Virtual Server physical NIC error
I recently had to reload Windows XP on top of my existing XP install due to a corrupt hard disk. Just when I thought that everything was fixed, I realized that both Virtual PC and Virtual Server had stopped connecting to my physical wireless network card. Unless I wanted to run a 25 foot cable, I had to figure it out. The error that I received from Virtual Server was not much help:
Unexpected error (0x80004005). The virtual network’s configuration information could not be retrieved. Microsoft Virtual Server could not complete the operation due to an unexpected error (0x80004005).
The one thing that I gathered from this error was that somehow Virtual Server could not get the information for my physical wireless NIC. When I booted any virtual machine, I wasn't getting any errors other than the fact that none of my virtual NICs could get an IP address. After find this post on a blog, and this post on a newsgroup, it sounded like all I needed to do was uninstall-reboot-reinstall-reboot and everything would be fixed. That worked fine for VPC, but not the case with Virtual Server 2005 R2.
I finally figured out after numerous uninstalls that the problem was that during my reload of Windows XP, I had removed and reinstalled the physical device for my NIC card. Apparently that had given it a different ID under the hood, and the old WirelessNICCard.vnc file that Virtual Server 2005 was using to reference that physical wireless NIC was pointing in the wrong place now.

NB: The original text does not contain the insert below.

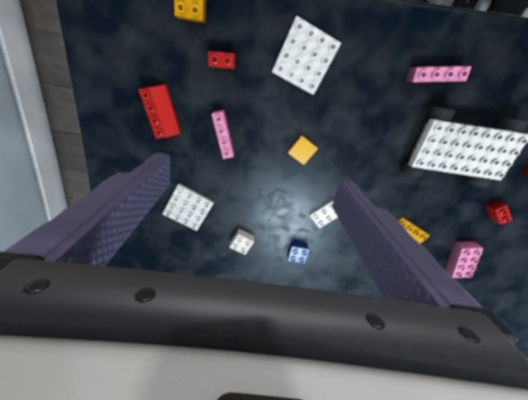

The final solution was to remove the old .vnc file from underneath the Virtual Networks config on Virtual Server and Create a new one - my updated wireless NIC was in there, I easily created the file and assigned it to virtual machines and everything worked fine. I wonder if that would have solved the problem for the people in the posts above as well? It sounds like when you change a physical NIC for another of the same name or model but re-install the drivers, the .vnc file doesn't always point to the new one since the ID changes under the hood? At any rate, I hope that this post helps someone else with the same problem down the road.